После переворота Алексеев поработал в ЧК у Дзержинского, работа чекиста не
пришлась ему по сердцу. Участились припадки эпилепсии -- о прошлом стало
рассказывать опасно: на занятиях политкружка Алексеева учили, что Муралова и
на свете не существовало. Алексеев поступил начальником пожарной команды в
Наро-Фоминск и там был внезапно арестован и привезен в Москву.
-- О чем тебя спрашивают? О Муралове?
-- Нет. О брате.
Оказалось, что брат Алексеева, по фамилии Егоров, был начальником школы
ЦИКа -- начальником охраны Кремля.
Я высказал предположение об аресте брата. Алексеев рассердился. Увы,
следующий допрос показал, что я был прав.
-- Мой же товарищ, сослуживец, - говорил экспансивный Арон Коган, - на
очной ставке подтвердил все, что наврал. Подлец! Я думал, что убью его.
Такие случаи часты, увы.
-- Вы встретитесь спокойно, - предположил я, - и ты будешь с ним
разговаривать.
Так и случилось во время одного из допросов.
-- Я ехал с ним вместе в "вороне". И сердца своего не поднял против
него, - говорил грустно Арон.
Тюрьма -- это великая проба. Много неожиданного открывает она в
характере человека хорошего, а больше -- плохого.

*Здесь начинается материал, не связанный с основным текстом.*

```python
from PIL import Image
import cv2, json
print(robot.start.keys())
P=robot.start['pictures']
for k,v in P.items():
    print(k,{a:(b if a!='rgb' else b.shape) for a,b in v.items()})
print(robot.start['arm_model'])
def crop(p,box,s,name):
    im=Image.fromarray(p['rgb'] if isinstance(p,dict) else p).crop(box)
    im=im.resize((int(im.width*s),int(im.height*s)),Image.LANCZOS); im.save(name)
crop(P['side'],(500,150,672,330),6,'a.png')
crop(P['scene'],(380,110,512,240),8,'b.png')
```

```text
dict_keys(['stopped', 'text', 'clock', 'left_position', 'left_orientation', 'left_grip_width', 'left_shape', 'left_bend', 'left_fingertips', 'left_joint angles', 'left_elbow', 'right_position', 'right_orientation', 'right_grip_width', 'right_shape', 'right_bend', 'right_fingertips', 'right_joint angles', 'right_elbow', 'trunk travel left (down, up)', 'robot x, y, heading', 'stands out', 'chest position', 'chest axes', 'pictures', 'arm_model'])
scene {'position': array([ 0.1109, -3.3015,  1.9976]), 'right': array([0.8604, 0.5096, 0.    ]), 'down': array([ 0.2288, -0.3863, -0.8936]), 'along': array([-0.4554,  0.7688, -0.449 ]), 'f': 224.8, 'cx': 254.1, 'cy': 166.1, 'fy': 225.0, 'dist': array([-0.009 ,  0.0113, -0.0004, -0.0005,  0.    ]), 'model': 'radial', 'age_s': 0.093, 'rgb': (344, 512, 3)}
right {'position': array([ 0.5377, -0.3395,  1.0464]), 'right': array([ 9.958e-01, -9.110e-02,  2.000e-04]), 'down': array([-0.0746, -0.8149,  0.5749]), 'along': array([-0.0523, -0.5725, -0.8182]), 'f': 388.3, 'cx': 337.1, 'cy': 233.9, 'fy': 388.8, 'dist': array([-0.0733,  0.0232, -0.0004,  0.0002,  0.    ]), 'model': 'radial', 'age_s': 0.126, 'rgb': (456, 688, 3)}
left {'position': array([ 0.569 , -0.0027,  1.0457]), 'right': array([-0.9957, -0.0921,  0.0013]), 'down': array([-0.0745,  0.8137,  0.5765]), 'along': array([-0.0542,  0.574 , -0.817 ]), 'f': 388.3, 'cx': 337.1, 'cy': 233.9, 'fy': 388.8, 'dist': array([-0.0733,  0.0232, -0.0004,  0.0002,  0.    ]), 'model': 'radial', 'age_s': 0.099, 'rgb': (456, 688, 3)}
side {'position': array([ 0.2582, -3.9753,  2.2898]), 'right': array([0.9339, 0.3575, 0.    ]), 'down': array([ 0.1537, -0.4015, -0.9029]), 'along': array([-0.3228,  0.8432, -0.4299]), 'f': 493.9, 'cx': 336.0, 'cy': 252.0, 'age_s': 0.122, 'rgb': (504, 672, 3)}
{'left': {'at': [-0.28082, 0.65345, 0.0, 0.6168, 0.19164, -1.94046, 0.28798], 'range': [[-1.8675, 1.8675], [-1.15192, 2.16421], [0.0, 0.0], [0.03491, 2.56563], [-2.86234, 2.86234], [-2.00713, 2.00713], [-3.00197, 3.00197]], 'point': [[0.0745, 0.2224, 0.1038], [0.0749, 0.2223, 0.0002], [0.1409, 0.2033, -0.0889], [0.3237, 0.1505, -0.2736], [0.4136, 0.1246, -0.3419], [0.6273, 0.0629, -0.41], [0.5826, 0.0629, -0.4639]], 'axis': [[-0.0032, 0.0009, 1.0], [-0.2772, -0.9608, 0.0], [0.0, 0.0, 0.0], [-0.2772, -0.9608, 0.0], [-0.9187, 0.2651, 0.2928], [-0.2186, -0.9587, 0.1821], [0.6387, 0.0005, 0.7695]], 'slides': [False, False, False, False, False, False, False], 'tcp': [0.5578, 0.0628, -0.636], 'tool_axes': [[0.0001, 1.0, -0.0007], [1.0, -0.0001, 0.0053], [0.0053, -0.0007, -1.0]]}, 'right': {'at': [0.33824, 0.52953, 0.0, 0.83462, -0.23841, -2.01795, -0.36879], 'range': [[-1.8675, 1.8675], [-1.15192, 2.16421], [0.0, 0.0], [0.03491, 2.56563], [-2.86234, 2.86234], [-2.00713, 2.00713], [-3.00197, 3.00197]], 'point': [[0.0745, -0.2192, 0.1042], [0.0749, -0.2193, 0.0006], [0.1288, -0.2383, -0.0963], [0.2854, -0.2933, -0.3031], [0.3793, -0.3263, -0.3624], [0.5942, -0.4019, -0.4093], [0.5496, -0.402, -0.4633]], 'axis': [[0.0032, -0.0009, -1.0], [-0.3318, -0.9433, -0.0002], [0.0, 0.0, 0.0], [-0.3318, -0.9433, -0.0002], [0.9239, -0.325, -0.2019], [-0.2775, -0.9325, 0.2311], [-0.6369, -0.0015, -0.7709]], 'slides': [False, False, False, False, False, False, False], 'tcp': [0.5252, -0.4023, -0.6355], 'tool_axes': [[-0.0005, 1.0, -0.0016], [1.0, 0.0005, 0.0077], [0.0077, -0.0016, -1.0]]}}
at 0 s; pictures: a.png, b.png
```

Если об Алексееве можно было сказать, что он был первым чекистом, то
что сказать об Аркадии Дзидзиевском -- герое гражданской войны на Украине. В
процессах Вышинский упоминал эту фамилию. Дзидзиевский вошел в камеру,
большерукий, широкоплечий, большеголовый, седой. Он пришел из одиночки --
несколько месяцев он просидел там. В левой его руке было три разноцветных
платочка. Он все время судорожным движением пальцев то разматывал, то
встряхивал, то складывал эти платочки.
-- Это -- мои дети, - сказал, глядя мне прямо в лицо слезящимися
светло-голубыми глазами со склеротическими прожилками.- Меня ведь не
переведут отсюда, - толстой старческой рукой он ухватил мою руку.- Здесь
хорошо, здесь -- люди.
-- Нет, не переведут. В Бутырках ведь не держат смертников. Вы...
-- Я не боюсь смерти. Спроси любого -- у нас знают Аркадия. Но все эти
бумажные кляузы... Записи... Допросы... Что же это, а?